Penasihat Hukum

Penasihat hukum adalah istilah dalam KUHAP (UU No. 8 Tahun 1981) yang merujuk pada orang yang memenuhi syarat memberikan bantuan hukum kepada tersangka atau terdakwa selama proses peradilan pidana berlangsung. Berdasarkan Pasal 54 KUHAP, tersangka atau terdakwa berhak mendapat bantuan dari penasihat hukum sejak saat ditangkap atau ditahan pada semua tingkatan pemeriksaan. Istilah ini dalam praktik modern identik dengan advokat sebagaimana diatur UU No. 18 Tahun 2003.

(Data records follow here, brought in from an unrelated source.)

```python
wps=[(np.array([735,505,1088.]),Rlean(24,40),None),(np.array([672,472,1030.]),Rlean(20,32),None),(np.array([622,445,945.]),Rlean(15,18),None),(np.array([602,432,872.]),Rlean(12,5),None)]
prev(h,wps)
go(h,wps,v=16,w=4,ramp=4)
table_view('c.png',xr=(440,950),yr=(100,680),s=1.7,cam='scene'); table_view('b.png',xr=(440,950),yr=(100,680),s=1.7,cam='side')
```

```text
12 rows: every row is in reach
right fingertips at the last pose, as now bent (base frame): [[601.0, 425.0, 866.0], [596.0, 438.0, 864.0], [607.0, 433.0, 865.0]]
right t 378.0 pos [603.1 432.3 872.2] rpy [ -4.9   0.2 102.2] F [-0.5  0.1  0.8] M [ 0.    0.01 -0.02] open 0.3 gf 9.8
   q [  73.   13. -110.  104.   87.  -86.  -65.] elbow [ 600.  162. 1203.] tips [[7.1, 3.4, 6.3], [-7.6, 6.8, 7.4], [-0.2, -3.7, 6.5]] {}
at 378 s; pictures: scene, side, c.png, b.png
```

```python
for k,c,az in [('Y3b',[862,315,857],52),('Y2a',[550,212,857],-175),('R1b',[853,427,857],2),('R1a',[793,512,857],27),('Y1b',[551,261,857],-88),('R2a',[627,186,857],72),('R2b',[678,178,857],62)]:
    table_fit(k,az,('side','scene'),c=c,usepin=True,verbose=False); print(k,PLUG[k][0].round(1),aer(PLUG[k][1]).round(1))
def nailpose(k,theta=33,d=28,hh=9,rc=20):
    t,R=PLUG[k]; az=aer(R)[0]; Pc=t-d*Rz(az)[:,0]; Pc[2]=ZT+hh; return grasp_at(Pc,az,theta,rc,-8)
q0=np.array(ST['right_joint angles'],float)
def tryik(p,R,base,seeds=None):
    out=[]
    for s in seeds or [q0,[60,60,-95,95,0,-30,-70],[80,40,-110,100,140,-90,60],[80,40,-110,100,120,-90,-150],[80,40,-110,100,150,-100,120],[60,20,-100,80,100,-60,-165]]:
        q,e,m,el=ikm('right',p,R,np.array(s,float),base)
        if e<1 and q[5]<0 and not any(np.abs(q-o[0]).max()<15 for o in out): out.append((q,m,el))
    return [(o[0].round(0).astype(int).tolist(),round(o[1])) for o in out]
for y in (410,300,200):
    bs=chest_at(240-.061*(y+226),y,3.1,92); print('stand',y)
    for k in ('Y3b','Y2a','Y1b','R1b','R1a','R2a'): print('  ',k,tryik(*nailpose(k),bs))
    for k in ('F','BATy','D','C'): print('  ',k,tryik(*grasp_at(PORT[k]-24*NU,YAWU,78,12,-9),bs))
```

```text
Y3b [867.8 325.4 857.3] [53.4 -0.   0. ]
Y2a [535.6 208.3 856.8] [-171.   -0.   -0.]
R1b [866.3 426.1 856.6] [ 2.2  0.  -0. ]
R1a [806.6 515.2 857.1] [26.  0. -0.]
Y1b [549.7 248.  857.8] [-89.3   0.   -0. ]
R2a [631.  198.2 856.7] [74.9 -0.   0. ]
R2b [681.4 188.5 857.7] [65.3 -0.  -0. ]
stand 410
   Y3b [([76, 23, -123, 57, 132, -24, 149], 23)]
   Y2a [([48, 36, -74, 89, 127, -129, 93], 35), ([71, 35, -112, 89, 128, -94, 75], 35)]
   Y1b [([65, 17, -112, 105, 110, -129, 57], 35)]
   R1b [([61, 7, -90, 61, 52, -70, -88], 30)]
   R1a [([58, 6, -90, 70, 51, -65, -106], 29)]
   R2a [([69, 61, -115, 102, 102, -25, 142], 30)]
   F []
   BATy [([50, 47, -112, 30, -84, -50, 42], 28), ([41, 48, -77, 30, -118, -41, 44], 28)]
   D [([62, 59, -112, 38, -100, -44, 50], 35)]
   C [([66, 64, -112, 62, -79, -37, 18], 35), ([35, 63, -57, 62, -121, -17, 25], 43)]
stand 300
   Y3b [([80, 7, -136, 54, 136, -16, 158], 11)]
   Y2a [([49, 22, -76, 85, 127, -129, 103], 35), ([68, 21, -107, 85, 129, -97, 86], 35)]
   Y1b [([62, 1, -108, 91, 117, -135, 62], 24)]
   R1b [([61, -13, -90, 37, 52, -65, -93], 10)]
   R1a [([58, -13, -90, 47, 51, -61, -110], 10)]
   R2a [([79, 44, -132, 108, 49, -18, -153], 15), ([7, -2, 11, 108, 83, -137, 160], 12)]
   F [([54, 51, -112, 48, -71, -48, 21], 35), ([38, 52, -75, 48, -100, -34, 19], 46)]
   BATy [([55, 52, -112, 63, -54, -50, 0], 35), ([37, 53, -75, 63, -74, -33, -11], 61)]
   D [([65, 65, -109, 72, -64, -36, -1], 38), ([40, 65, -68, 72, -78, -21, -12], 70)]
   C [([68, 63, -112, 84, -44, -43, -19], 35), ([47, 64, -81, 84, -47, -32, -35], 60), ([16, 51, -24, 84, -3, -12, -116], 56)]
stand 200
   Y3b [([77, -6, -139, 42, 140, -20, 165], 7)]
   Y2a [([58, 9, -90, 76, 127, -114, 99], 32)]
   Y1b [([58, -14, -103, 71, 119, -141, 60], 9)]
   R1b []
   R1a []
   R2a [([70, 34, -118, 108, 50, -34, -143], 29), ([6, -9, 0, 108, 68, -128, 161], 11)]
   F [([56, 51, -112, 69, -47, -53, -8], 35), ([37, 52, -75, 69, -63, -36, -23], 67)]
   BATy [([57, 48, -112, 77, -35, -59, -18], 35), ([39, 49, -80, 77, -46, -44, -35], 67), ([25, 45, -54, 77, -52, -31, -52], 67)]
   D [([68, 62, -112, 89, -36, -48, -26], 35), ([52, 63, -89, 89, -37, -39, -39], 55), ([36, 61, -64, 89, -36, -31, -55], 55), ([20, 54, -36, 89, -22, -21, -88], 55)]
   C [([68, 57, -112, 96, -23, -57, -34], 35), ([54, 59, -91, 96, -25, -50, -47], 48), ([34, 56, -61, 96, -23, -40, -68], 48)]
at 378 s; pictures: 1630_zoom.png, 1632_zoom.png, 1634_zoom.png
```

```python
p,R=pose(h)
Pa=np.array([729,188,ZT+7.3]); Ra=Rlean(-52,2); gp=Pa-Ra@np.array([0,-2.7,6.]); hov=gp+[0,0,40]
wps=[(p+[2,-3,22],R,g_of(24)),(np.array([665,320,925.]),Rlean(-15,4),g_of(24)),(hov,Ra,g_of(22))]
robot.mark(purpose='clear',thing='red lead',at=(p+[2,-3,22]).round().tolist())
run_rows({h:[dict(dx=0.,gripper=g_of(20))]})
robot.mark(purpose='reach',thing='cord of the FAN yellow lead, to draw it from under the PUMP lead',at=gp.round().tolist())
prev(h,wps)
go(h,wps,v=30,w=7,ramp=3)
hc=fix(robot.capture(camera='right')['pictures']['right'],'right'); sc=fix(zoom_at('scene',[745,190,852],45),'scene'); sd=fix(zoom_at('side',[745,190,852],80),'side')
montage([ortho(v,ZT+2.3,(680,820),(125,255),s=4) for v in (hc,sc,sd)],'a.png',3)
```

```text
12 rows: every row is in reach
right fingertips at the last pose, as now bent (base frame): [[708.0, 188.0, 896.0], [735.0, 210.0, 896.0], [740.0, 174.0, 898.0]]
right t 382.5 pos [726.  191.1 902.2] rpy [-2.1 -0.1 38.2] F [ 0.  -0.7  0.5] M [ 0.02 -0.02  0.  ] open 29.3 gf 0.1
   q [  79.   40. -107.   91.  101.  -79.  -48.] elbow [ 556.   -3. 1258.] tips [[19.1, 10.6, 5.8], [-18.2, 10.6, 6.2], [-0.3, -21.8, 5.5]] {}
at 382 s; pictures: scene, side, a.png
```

Kewajiban menyediakan penasihat hukum oleh negara diatur dalam Pasal 56 KUHAP: apabila terdakwa diancam pidana mati atau pidana penjara 15 tahun ke atas, atau bagi yang tidak mampu yang diancam pidana 5 tahun ke atas, pejabat berwenang wajib menunjuk penasihat hukum. Penunjukan ini dapat dilakukan melalui Lembaga Bantuan Hukum (LBH) yang diakreditasi berdasarkan UU No. 16 Tahun 2011 tentang Bantuan Hukum.

Dalam praktik lapangan, ketidakhadiran penasihat hukum dalam pemeriksaan perkara yang disyaratkan Pasal 56 mengakibatkan BAP batal demi hukum berdasarkan yurisprudensi Mahkamah Agung. Advokat yang bertindak sebagai penasihat hukum wajib hadir secara aktif — bukan sekadar formalitas — untuk mengawasi jalannya pemeriksaan, mencegah penyiksaan, dan memastikan keterangan klien dicatat secara akurat dalam berita acara pemeriksaan.